Citing the survey findings, Watkins said that 50 percent of Afghanistan's opium-using parents give the drug to their own children. It is also worrying, he added, that drug use within the Afghan police force is also very high.

"The report shows that between 12 and 41 percent of Afghan police recruits test positive for some kind of drug addiction. Clearly, we are not just concerned about the safety, security and well being of those individuals, but we are concerned about the safety, security and well being of an entire nation," Watkins said.

He added the survey also showed that drug abuse treatment facilities and services are clearly far from sufficient.

"There is a huge treatment gap with only 40 percent of structured drug treatment centers in 21 provinces, which means that some 700,000 people who are willing and trying to overcome their addiction are unable to get any kind of assistance."
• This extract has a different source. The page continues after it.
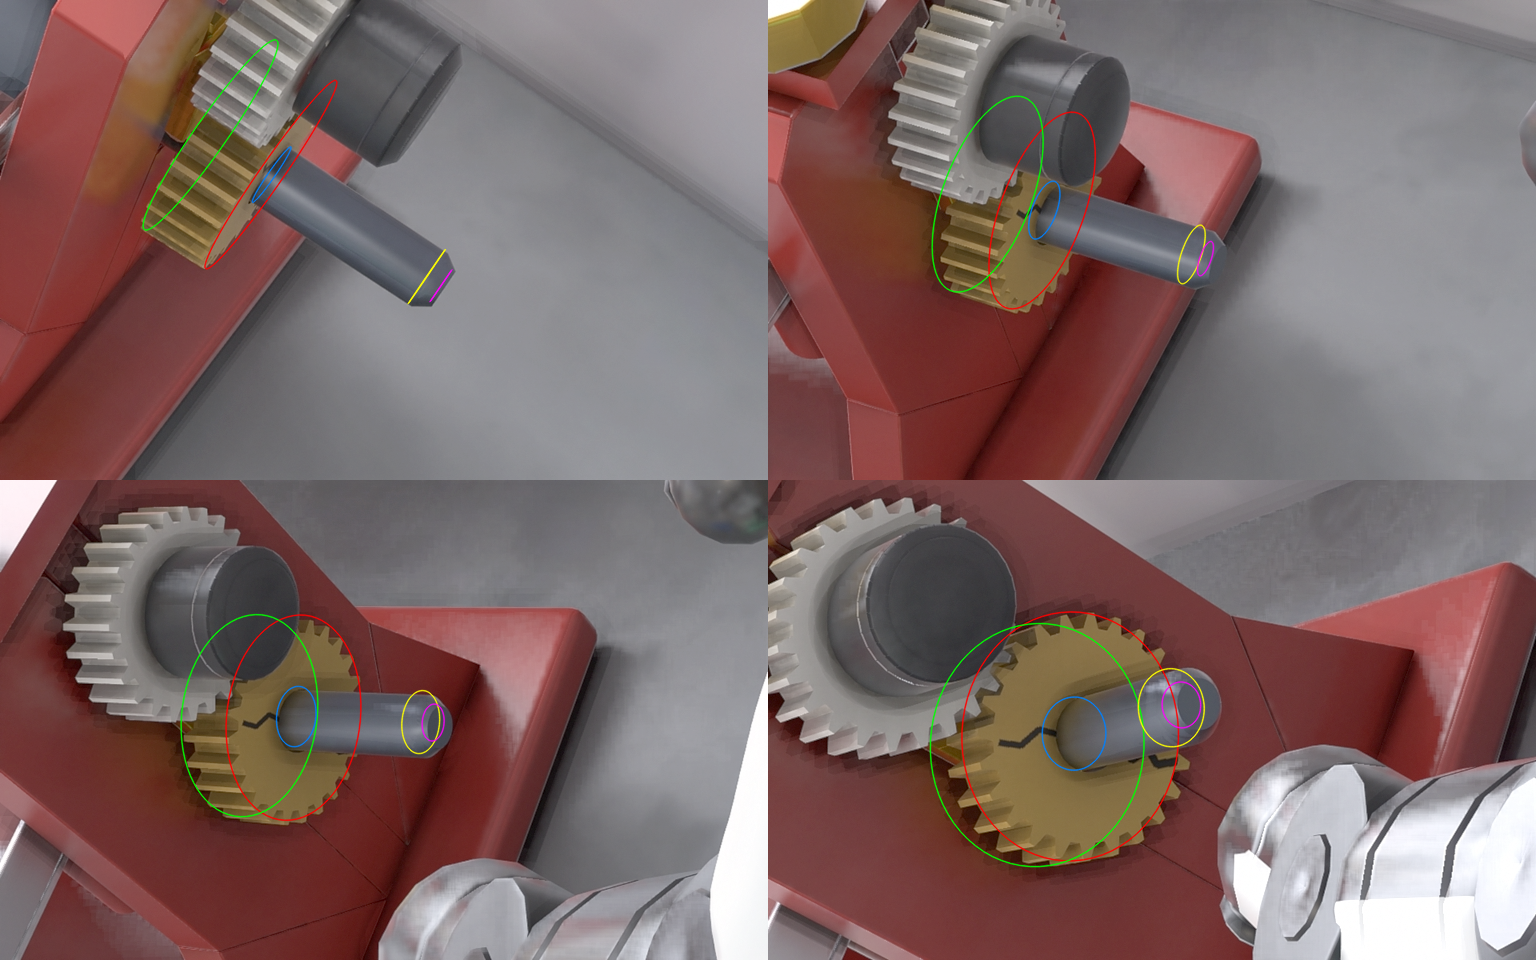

U.N. officials blame the growing drug addiction problem on three decades of war-related trauma, unlimited availability of cheap narcotics and limited access to treatment. The U.N. report called for more effective international anti-drug efforts to help the Afghan government and the population to overcome the growing problem.

Afghanistan is the world's biggest producer of opium, from which heroin is derived. More than half of the illicit crop is cultivated in southern provinces of the country, where Taliban insurgents are most active.